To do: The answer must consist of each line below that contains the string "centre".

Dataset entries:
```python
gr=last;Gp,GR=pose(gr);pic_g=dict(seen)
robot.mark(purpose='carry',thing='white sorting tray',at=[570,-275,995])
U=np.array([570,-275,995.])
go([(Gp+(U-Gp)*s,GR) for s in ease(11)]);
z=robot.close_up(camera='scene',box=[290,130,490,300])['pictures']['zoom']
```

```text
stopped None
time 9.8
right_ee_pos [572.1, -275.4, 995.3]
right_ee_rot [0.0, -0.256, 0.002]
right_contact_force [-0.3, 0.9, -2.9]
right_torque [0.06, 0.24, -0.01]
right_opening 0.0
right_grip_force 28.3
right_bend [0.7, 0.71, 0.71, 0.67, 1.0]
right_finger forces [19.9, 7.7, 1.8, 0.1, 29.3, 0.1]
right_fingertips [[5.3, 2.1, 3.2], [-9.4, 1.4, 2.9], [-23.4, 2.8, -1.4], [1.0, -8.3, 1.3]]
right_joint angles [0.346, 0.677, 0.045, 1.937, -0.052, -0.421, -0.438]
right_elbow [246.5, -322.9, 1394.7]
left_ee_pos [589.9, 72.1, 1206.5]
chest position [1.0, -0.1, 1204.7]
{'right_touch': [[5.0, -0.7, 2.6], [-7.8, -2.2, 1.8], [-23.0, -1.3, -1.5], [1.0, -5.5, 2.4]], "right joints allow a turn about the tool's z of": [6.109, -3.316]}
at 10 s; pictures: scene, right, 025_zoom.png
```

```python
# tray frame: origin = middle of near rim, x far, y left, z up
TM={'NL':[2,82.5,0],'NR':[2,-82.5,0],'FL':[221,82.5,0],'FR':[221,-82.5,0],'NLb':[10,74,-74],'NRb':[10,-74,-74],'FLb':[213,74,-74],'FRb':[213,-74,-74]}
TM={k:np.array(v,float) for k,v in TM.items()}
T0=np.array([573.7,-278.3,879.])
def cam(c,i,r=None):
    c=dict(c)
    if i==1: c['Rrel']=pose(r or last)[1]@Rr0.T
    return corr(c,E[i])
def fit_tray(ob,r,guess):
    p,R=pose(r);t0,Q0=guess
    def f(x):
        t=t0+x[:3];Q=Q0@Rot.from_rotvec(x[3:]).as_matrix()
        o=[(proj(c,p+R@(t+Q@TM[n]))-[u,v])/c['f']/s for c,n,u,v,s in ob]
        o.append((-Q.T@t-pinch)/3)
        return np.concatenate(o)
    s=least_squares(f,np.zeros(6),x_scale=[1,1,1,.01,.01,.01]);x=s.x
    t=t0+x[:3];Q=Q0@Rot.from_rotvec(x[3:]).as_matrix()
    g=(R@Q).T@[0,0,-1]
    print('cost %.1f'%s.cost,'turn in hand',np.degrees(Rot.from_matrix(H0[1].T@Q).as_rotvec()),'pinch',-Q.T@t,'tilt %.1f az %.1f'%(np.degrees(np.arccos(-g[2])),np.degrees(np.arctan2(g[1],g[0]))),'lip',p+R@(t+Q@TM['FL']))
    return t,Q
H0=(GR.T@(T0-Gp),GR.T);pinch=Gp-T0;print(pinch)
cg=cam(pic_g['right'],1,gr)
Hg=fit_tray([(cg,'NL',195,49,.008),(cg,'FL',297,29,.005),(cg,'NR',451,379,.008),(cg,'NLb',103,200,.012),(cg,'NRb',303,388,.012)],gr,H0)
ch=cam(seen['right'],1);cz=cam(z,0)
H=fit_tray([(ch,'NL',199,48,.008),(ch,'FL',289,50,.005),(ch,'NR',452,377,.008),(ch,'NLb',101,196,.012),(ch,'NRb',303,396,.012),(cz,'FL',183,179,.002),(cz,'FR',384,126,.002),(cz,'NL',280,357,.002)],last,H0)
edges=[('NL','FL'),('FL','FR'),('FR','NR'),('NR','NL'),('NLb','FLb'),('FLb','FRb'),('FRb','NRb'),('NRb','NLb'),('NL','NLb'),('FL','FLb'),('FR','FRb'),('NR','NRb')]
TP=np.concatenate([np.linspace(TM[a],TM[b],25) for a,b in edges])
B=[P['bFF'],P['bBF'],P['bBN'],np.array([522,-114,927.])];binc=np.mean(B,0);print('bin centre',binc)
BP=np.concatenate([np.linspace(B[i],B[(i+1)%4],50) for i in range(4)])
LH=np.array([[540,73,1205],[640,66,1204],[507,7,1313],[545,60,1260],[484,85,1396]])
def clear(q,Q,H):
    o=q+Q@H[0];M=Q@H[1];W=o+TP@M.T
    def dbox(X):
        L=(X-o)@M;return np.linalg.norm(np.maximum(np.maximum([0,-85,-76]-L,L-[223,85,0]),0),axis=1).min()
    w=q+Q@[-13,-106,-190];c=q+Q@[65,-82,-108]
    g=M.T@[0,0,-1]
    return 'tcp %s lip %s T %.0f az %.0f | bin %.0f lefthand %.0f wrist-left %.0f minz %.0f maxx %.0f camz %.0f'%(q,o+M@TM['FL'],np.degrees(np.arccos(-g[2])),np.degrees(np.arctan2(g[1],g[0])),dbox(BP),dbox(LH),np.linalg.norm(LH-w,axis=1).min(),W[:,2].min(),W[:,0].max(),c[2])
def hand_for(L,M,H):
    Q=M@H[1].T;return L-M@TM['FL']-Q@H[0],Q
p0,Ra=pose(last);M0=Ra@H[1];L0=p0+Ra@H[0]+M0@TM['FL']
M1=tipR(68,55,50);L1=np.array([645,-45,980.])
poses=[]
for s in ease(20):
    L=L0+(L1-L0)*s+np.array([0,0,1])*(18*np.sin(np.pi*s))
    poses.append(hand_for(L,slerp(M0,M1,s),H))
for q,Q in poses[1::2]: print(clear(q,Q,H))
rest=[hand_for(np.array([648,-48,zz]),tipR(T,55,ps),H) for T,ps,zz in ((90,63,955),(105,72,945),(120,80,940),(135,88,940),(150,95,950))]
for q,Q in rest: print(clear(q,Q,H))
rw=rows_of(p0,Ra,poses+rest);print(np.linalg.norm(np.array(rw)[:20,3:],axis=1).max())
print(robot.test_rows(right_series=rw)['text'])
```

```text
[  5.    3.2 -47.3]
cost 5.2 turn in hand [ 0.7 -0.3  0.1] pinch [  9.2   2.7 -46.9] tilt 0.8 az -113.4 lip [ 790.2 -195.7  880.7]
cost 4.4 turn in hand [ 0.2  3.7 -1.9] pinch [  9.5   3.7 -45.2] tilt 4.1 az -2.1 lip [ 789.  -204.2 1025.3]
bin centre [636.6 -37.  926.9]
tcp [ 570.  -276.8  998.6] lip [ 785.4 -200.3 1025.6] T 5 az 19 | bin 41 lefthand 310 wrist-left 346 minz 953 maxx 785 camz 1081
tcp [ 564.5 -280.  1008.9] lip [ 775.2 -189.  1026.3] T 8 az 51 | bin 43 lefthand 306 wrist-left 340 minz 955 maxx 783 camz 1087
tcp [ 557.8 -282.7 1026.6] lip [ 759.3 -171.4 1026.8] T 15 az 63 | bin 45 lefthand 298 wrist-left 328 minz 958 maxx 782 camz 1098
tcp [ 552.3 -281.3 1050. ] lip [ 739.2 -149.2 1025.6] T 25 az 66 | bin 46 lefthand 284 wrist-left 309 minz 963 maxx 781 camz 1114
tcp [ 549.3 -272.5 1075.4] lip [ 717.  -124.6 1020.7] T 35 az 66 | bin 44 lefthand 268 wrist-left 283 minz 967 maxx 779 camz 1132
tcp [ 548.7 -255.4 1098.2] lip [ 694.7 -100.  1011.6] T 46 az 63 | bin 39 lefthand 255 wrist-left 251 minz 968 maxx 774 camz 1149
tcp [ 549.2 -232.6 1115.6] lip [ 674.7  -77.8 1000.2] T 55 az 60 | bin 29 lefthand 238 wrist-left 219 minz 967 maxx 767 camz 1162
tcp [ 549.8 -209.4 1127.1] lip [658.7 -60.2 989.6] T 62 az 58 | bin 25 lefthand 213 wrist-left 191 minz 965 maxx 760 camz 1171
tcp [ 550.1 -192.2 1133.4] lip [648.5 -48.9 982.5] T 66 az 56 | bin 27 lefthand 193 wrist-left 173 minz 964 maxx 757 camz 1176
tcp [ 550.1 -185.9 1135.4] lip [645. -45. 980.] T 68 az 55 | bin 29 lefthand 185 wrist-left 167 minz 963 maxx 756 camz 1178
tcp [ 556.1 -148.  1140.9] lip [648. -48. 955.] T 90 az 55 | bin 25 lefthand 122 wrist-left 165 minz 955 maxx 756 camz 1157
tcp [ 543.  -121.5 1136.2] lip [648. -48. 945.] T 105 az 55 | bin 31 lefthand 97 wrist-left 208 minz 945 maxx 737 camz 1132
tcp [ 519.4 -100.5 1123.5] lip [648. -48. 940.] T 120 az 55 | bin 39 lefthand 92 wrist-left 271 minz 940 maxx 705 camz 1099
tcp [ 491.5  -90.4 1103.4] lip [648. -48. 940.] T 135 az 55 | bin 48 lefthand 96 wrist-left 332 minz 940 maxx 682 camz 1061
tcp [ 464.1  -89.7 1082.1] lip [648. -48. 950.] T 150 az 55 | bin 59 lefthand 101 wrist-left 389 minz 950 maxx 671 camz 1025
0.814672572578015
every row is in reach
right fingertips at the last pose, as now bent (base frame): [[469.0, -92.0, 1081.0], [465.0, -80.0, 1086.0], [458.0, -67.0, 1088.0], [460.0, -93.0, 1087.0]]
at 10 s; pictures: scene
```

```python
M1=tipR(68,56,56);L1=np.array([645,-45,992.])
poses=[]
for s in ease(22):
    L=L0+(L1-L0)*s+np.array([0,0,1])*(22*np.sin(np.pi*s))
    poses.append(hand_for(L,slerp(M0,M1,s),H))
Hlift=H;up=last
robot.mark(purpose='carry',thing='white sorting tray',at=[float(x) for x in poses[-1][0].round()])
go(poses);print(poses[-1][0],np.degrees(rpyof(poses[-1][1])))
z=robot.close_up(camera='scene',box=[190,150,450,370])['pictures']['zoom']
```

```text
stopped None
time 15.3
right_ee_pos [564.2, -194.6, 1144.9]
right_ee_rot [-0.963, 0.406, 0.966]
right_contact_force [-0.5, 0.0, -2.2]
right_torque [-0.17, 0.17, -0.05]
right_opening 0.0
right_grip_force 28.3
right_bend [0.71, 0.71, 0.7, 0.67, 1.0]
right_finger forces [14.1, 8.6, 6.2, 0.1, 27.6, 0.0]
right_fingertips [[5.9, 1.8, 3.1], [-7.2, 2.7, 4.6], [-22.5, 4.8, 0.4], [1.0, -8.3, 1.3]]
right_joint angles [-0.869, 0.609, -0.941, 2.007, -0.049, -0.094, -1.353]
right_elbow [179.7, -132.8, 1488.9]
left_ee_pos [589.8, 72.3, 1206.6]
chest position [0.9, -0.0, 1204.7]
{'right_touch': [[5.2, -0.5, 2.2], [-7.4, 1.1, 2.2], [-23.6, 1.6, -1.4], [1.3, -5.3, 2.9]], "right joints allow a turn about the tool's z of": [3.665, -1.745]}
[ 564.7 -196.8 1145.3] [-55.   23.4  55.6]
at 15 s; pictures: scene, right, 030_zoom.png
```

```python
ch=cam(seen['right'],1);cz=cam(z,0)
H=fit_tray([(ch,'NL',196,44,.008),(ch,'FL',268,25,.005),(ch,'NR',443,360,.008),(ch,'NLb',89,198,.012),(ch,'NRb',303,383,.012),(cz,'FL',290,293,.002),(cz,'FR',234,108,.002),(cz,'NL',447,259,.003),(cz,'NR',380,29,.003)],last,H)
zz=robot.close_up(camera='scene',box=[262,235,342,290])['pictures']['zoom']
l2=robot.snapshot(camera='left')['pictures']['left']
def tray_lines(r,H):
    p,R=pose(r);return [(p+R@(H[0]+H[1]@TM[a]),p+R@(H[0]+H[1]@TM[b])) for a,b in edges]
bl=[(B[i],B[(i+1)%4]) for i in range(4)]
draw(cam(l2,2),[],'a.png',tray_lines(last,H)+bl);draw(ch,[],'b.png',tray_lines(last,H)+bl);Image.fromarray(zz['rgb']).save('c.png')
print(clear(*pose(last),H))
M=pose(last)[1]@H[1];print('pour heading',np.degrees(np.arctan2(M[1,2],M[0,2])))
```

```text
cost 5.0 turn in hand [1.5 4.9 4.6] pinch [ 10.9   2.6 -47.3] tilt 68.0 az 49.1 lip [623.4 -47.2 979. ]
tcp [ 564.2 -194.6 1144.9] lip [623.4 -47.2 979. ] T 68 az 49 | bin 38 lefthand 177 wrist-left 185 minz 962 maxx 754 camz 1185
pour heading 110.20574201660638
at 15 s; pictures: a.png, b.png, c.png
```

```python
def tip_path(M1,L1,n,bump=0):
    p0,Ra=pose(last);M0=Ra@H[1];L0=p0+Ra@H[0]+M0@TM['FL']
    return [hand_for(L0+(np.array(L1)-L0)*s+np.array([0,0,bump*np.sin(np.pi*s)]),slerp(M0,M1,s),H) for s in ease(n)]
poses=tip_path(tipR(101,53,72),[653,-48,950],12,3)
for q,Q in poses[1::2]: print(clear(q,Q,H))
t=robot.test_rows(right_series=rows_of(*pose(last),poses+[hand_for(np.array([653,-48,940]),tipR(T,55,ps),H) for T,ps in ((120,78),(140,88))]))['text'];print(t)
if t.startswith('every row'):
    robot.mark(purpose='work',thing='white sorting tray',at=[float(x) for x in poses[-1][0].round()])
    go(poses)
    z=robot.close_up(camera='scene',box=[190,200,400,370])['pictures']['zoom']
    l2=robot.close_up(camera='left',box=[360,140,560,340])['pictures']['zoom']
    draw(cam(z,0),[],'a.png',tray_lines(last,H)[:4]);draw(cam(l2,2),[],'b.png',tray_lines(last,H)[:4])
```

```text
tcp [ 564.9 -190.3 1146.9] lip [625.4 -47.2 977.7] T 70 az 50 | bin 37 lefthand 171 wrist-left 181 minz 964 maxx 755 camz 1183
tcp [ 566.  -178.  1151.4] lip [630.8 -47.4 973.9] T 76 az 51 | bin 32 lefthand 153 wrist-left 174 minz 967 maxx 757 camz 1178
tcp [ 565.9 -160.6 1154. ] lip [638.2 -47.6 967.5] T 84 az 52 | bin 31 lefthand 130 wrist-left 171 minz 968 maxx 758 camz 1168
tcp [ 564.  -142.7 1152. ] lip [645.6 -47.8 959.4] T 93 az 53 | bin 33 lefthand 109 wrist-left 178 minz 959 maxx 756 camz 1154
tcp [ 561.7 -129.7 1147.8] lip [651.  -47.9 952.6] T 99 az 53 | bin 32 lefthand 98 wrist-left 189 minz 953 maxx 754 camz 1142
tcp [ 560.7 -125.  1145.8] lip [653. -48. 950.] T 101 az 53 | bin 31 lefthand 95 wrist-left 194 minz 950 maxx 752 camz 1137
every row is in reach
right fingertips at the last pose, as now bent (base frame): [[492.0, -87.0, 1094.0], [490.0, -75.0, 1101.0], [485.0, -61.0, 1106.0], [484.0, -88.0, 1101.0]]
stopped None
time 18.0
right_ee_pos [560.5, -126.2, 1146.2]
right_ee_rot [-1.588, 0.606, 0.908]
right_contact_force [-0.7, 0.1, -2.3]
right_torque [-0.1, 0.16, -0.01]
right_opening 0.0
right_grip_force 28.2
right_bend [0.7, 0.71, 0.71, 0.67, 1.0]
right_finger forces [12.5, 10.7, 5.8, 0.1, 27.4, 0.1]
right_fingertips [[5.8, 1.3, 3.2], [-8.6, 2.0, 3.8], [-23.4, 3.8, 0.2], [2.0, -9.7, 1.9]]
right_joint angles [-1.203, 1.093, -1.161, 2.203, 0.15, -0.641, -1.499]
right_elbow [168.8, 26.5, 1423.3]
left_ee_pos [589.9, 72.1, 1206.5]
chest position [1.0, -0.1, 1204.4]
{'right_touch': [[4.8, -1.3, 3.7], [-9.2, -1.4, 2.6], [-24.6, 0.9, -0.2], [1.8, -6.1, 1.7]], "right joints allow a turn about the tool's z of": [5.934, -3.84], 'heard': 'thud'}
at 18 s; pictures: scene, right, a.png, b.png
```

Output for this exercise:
B=[P['bFF'],P['bBF'],P['bBN'],np.array([522,-114,927.])];binc=np.mean(B,0);print('bin centre',binc)
bin centre [636.6 -37.  926.9]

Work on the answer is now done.